Because if there’s one thing Fujifilm has always been good at, it’s making cameras that feel like cameras. Photography-first. Dials, feel and a bit of restraint. Perhaps they are not always perfect, but usually interesting.
And 2026 feels like a year where they could really set solid ground in the photography world.
What this article covers
Probables, possibles, and dream cameras for 2026: A personal look at what Fujifilm might realistically release, alongside the longshot ideas photographers would love.
The X-Pro and compact question: Why an X-Pro refresh and a true pocketable street camera (an X70 successor) feel like the two biggest opportunities.
What a new X-Trans generation could prioritise: The real-world gains that are important (readout speed, autofocus confidence, tonal flexibility) rather than just bigger numbers.
JPEG features that could change everything: The in-camera tools I’d love to see, including Lightroom-style colour control that could expand the recipe world.
GFX direction: Where medium format might go next, and how sensor physics limits (and shapes) those dream.
A quick X-Trans timeline (which hints at the future)
This is useful because Fujifilm’s sensor jumps tend to follow patterns. Not always, but often enough that it’s worth looking at.
| X-Trans generation | First seen in | Year | Typical resolution | Notes |
|---|---|---|---|---|
| X-Trans (I) | X-Pro1 | 2012 | 16MP | First X-Trans era. Rangefinder-style body as the launch platform. |
| X-Trans CMOS II | X100S | 2013 | 16MP | Phase detect arrives on-sensor. Fuji iterates quickly on the concept. |
| X-Trans CMOS III | X-T2 / X-Pro2 era | 2016 | 24MP | The big jump to 24MP. Faster, more “modern” APS-C. |
| X-Trans CMOS 4 | X-T3 | 2018 | 26MP | BSI 26MP becomes the workhorse sensor for years. |
| X-Trans CMOS 5 HS | X-H2S | 2022 | 26MP | Stacked sensor approach for speed (40fps headline bursts). |
| X-Trans CMOS 5 HR | X-H2 | 2022 | 40MP | High resolution branch. Better light efficiency and ISO 125 as standard. |
What does that pattern suggest for “X-Trans 6”
If Fujifilm sticks to form, the next sensor jump (call it X-Trans 6, or VI, or whatever marketing name they pick) probably debuts in a body that can justify it.
Historically, Fujifilm likes launching new sensor eras in one of two places:
a flagship “this is the future” body (X-H line has become that)
a headline enthusiast body that sells in volume (X-T line used to be the classic launch pad)
One extra clue, and I think it matters: Fujifilm has shown they’re happy to refresh a camera with a newer processor while keeping an older sensor. The X-T30 III is exactly that: X-Processor 5, but still the 26.1MP X-Trans CMOS 4 sensor.
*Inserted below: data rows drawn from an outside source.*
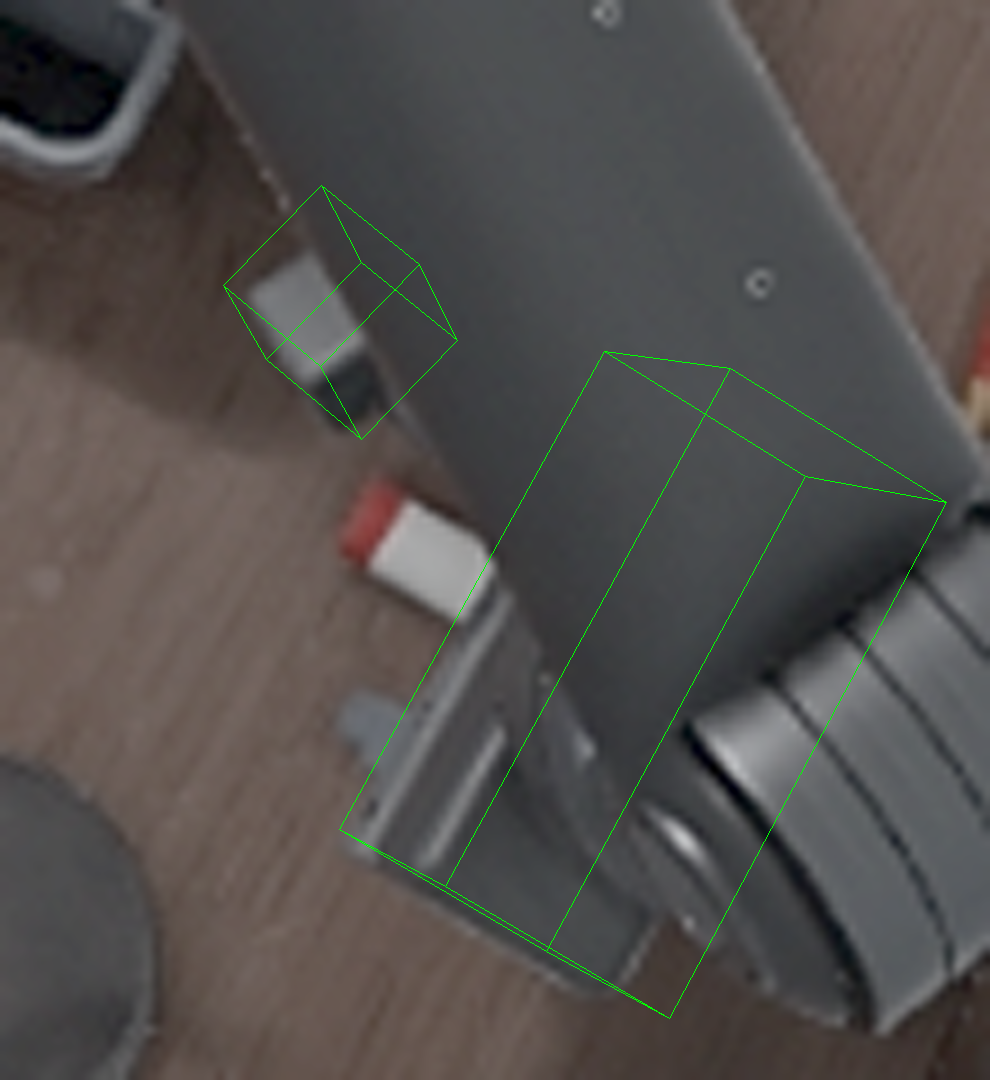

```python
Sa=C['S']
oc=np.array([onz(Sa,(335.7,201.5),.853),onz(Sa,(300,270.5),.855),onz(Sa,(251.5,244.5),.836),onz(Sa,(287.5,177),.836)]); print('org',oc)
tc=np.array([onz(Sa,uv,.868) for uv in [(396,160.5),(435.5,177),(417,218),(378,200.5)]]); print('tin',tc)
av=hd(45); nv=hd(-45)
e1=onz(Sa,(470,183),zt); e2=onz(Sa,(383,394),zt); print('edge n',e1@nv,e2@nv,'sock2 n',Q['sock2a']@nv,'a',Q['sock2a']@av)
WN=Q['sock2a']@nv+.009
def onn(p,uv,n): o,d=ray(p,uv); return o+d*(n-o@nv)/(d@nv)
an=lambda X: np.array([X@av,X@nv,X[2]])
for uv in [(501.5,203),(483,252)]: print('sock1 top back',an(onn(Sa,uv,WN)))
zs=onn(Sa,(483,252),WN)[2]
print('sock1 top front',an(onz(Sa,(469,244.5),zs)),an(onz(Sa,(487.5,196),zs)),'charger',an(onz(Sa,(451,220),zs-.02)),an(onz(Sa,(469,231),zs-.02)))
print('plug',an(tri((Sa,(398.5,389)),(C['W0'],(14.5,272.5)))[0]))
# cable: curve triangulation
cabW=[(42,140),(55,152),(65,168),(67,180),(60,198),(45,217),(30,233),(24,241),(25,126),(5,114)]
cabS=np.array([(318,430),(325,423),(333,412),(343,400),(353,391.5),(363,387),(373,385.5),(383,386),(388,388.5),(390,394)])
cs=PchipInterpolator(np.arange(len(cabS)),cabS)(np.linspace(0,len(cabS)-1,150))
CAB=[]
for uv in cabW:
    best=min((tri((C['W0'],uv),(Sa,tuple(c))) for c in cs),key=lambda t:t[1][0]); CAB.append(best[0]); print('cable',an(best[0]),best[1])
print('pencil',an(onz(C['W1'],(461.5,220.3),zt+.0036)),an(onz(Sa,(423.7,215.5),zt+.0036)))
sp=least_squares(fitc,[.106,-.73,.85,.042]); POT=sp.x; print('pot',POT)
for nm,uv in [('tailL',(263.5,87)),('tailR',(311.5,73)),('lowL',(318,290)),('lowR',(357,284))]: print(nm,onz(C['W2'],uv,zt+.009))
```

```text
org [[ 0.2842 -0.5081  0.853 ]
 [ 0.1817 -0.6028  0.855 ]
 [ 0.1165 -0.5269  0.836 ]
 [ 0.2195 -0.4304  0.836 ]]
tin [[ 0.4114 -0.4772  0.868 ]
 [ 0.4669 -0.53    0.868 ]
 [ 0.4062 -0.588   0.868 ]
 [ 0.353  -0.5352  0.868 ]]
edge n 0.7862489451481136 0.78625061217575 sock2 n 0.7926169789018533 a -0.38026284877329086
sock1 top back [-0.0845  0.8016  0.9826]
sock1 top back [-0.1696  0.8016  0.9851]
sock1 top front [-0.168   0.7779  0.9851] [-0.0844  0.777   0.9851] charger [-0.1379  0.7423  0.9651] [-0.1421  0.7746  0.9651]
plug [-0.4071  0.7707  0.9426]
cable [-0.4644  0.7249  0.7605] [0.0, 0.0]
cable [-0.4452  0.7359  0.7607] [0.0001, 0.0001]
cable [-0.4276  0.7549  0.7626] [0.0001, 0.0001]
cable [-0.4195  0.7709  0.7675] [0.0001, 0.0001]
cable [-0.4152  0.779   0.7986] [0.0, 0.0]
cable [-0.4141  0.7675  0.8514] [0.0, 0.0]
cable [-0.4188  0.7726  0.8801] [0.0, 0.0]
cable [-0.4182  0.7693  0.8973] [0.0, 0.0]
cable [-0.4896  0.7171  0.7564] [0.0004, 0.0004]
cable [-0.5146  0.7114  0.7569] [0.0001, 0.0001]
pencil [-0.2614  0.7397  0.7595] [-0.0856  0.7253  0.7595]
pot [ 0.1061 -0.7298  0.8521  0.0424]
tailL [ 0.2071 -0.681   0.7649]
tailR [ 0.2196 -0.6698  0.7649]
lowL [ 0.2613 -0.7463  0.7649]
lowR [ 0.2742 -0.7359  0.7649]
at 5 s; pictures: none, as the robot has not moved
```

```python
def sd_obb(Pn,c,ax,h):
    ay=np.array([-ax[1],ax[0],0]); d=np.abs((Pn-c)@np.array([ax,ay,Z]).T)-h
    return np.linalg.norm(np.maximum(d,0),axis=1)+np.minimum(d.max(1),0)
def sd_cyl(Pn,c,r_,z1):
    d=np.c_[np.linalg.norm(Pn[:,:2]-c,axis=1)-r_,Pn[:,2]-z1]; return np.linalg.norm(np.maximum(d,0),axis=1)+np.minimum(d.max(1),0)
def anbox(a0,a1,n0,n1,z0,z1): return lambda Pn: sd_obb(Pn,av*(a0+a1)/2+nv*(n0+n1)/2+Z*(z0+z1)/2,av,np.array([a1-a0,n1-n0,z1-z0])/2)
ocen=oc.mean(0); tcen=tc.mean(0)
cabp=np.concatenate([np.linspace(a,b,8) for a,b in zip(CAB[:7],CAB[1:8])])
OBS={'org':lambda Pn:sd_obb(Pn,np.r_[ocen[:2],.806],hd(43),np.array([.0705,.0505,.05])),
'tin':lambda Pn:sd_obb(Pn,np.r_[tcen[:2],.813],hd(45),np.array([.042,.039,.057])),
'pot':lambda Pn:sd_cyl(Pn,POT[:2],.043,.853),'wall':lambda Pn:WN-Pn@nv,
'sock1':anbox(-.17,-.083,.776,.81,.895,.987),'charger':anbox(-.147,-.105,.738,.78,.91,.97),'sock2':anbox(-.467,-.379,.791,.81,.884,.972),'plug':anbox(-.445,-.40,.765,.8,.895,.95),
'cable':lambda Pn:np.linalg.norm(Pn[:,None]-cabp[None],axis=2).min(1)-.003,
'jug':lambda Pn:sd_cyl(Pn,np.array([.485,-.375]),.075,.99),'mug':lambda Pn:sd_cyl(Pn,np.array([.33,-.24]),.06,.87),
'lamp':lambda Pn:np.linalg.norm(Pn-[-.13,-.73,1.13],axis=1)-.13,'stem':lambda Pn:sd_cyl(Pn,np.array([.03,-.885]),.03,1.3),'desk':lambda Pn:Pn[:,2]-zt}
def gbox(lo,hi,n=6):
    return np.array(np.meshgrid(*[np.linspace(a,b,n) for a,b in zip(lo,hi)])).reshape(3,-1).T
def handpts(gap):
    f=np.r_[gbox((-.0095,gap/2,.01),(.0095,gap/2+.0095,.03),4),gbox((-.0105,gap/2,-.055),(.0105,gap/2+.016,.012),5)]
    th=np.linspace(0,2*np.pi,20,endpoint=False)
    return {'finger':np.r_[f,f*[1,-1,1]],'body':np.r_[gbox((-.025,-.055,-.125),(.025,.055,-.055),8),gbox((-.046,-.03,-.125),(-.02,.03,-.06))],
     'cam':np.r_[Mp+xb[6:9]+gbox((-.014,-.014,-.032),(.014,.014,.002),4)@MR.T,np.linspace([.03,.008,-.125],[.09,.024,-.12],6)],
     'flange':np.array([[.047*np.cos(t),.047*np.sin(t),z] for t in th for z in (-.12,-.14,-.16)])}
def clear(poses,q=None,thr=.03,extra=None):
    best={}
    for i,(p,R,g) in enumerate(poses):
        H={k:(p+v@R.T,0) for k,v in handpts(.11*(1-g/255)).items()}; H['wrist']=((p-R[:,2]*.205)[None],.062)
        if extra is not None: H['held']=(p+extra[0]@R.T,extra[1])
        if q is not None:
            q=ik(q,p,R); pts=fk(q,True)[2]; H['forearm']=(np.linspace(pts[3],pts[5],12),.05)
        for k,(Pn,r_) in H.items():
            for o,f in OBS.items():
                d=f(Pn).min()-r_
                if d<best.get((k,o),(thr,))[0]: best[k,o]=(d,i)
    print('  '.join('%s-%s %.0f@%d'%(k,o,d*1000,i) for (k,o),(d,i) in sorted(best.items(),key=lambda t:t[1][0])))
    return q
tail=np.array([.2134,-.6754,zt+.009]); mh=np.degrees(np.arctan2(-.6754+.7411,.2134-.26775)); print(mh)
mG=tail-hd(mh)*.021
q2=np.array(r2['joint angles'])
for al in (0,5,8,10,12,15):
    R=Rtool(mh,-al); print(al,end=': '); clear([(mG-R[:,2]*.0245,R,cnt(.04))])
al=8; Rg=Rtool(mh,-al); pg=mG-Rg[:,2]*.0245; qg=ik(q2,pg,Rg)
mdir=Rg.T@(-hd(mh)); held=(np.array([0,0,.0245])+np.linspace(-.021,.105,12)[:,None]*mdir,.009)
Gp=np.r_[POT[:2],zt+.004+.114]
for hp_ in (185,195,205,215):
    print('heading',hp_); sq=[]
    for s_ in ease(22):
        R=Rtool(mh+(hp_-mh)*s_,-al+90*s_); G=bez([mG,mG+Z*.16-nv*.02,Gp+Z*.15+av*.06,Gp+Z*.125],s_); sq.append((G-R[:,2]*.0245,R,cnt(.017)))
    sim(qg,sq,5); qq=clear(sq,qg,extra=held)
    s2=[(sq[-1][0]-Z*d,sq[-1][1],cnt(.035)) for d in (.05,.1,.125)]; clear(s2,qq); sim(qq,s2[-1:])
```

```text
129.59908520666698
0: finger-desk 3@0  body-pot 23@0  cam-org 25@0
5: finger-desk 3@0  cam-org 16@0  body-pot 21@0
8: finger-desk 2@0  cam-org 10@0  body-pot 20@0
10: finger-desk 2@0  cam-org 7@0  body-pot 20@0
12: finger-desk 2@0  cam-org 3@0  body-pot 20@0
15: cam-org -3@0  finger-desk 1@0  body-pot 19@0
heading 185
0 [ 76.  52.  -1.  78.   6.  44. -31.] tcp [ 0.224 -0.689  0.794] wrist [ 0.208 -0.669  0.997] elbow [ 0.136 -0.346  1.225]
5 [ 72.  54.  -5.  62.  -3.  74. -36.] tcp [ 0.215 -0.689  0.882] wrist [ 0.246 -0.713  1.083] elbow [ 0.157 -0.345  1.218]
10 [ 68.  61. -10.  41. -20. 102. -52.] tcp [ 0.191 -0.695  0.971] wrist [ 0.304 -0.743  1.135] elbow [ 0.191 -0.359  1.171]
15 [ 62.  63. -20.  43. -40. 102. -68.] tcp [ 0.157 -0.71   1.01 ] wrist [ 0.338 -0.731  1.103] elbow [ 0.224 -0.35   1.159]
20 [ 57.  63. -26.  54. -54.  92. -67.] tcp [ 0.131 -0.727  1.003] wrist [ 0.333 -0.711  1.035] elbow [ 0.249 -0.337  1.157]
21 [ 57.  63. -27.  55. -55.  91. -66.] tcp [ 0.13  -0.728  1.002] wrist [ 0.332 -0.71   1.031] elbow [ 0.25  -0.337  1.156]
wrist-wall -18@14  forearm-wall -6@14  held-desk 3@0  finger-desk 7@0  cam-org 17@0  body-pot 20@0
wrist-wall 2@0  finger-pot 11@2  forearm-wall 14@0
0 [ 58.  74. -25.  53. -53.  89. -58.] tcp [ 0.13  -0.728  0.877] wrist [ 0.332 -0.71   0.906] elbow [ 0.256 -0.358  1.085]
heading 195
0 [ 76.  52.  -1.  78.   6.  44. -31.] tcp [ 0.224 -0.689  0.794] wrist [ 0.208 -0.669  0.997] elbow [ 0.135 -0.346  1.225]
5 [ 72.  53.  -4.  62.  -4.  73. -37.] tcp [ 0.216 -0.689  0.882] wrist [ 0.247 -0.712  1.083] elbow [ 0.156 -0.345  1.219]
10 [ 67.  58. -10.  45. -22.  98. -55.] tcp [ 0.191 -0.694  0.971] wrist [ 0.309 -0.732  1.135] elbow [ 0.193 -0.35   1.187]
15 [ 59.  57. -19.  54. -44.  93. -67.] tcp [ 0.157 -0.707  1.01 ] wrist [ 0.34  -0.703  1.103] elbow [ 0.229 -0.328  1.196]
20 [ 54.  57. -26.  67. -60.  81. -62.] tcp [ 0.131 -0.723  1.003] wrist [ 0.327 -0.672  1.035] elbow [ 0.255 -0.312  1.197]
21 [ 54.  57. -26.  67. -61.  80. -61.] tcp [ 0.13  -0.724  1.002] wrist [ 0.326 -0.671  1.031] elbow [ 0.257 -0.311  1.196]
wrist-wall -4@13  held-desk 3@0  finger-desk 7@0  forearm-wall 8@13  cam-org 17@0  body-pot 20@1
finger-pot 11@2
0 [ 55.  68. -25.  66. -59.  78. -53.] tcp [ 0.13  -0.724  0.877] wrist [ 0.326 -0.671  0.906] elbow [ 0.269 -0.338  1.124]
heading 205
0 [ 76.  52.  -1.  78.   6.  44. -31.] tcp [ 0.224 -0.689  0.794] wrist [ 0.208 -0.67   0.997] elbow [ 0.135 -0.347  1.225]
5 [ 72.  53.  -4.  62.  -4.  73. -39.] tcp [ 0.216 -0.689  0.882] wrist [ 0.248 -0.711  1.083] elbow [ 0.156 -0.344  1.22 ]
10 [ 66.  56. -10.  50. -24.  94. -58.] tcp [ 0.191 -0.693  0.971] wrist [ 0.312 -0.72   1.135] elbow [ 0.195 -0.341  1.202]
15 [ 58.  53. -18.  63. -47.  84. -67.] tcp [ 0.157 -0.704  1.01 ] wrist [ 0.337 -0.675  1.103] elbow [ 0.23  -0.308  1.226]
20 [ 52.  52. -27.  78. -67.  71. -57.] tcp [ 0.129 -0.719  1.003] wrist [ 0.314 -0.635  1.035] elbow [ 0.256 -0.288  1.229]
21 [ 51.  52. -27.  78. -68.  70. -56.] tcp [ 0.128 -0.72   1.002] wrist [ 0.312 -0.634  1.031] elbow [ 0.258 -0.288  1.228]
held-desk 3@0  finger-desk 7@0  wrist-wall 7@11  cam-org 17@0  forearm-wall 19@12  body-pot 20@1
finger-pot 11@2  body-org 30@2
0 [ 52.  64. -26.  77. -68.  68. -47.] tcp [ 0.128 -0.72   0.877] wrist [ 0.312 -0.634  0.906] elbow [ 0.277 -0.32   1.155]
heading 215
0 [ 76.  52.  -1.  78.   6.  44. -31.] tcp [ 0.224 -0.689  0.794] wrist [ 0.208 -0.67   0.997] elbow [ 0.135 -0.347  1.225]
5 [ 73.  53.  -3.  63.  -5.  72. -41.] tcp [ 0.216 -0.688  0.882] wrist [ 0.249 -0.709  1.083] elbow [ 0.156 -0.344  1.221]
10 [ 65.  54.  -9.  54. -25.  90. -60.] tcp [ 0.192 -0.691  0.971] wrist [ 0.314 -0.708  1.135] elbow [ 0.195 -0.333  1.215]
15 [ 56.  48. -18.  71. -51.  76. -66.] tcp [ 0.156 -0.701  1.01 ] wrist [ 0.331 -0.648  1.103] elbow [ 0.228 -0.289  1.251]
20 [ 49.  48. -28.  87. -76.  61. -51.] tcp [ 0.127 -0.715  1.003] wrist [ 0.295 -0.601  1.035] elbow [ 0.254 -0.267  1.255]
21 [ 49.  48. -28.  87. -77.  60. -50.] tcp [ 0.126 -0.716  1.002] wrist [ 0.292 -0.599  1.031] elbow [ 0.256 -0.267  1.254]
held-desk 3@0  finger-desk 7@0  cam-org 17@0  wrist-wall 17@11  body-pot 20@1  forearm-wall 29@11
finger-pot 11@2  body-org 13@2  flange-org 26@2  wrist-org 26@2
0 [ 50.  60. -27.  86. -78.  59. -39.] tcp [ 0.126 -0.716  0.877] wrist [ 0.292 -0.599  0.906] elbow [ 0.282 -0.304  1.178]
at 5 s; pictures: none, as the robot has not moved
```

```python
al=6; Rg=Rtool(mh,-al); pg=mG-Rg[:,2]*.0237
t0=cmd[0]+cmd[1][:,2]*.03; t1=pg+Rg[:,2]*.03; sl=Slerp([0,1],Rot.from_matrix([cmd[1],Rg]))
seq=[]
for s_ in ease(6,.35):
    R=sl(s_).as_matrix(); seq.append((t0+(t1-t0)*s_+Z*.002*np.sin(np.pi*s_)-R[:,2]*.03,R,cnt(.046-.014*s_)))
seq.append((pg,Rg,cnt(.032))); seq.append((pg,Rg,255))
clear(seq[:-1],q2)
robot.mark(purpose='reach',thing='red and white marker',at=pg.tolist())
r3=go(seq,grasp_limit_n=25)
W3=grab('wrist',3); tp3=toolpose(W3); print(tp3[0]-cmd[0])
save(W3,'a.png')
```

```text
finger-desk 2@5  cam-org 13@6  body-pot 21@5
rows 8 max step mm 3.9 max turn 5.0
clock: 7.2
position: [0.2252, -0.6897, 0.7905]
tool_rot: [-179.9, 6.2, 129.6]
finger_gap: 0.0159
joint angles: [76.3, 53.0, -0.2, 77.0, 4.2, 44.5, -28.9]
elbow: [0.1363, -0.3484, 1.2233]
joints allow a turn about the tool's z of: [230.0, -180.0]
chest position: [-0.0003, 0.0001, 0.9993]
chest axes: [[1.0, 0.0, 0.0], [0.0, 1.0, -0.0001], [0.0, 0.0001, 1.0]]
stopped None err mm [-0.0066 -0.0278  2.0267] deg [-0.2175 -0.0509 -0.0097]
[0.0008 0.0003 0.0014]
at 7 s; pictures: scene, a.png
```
So in 2026, it wouldn’t surprise me if we see a mix:
One proper “new sensor” launch
Several “new processor, refined body, same sensor” updates around it. Possibly.
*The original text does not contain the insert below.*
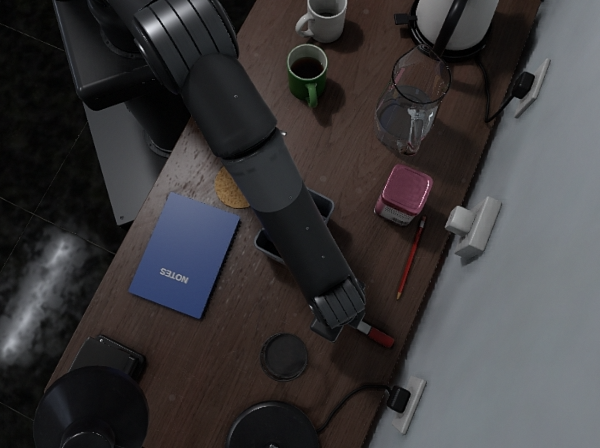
Will we see an X-Pro4 in 2026?
The X-Pro4 question (and why it’s complicated)
I’m with you. I want an X-Pro4. I’ve wanted it for ages.
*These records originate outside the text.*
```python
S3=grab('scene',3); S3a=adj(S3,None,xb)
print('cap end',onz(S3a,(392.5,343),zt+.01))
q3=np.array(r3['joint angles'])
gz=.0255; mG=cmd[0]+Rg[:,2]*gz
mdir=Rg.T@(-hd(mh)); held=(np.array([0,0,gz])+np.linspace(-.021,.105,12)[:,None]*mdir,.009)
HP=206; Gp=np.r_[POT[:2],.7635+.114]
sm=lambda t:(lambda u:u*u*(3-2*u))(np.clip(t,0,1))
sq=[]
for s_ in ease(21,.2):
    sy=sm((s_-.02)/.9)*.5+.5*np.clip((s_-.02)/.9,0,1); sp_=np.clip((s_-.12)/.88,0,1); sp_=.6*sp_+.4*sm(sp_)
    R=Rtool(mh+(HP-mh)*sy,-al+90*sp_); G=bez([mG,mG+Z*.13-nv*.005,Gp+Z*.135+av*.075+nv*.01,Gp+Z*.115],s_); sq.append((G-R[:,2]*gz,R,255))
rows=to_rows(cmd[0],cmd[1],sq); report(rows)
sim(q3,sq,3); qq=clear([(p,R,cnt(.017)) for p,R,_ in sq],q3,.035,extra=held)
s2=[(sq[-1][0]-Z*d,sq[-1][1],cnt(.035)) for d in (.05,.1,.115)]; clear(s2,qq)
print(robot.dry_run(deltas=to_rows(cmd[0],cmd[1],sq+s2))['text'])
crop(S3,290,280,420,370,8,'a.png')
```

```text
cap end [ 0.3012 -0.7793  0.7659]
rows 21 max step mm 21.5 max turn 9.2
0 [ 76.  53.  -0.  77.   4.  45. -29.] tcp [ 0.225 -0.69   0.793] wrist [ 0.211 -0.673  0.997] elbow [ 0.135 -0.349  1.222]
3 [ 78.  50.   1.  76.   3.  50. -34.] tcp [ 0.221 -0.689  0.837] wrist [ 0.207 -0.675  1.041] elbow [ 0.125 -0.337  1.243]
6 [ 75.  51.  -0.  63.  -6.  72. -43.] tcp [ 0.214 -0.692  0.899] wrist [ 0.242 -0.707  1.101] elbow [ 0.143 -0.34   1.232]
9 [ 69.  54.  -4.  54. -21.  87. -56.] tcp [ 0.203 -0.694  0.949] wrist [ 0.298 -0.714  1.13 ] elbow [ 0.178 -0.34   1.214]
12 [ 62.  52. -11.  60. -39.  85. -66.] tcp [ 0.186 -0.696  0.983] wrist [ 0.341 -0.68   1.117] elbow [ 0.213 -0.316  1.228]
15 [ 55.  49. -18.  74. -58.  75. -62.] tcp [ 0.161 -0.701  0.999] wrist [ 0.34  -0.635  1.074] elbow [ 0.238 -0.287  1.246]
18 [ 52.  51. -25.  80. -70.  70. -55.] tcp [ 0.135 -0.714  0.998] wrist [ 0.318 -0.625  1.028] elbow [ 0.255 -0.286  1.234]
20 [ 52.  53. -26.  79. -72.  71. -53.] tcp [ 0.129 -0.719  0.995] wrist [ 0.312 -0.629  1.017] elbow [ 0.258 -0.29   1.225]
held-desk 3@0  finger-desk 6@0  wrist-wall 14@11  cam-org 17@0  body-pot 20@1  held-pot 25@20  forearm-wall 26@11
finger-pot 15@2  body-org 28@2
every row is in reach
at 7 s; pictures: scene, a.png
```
The interesting bit is that Fujifilm publicly acknowledges the demand, but also hints they don’t want it to be a boring refresh. Yuji Igarashi has basically said the plan for X-Pro hasn’t changed, but they’re thinking hard about what it should be.
If I had to guess what makes an X-Pro4 feel “worth it” in 2026, it’s not just “X-Pro3 but faster”.
It’s something like:
the X-T5 / X-E5 era sensor performance (40MP class) in an X-Pro body
better hybrid finder execution (clearer overlay, better info legibility, less compromise)
proper modern autofocus behaviour without turning it into a mini sports camera
one or two genuinely new photographic tools, not video-centric features
And yes, your guess is as good as mine, too.
Fujifilm X-Pro4 Monochrome?
A monochrome-sensor X-Pro4 would be ridiculous and wonderful. Especially now that Ricoh is leaning into a dedicated monochrome GR IV model, planned for Spring 2026.
If the monochrome Ricoh GR IV comes to fruition, it will be the first non-Fujifilm camera I’ve purchased since 2012.
Would Fujifilm do it? I honestly don’t know. It’s niche and increases production complexity. But as a hero product, it would make people talk, and personally, I think there would be enough demand for it.
The X70 successor: X80, X90
This is the other gap I keep coming back to.
There’s a genuine space for a serious, pocketable, photography-first compact that isn’t trying to be a vlogging tool. Ricoh owns that space culturally, though that wasn’t always the case. I loved, and still love, my Fujifilm X70.
Fujifilm could absolutely challenge it if they choose the right philosophy.
If Fujifilm made an “X80” properly, I think it would need:
APS-C X-Trans sensor (not 1-inch)
updated RAW support
a genuinely small fixed lens that’s optimised for that sensor, not just “good enough”, but small enough to keep it pocketable.
quick controls, fast startup, and zero confusion.
Basically, it should feel like a GR competitor that happens to be a Fujifilm, not a Fujifilm that happens to be small.
I desperately need an update to my Fujifilm X70
A proper GR challenger from Fujifilm’s point of view
Ricoh is doing what Ricoh does: taking street photographers seriously. They’ve even publicly committed to a GR IV Monochrome, as mentioned, which is such a pure, bold, and beautiful move.
So what does Fujifilm do?
The most Fujifilm response would not be “match the GR spec-for-spec”. It should be:
beat it on shooting experience
beat it on JPEG colour and mono rendering
make it feel like a camera you want to carry daily
And that brings me onto something I’ve discussed with the Fujifilm engineers in the past - better “computational JPEG editing”.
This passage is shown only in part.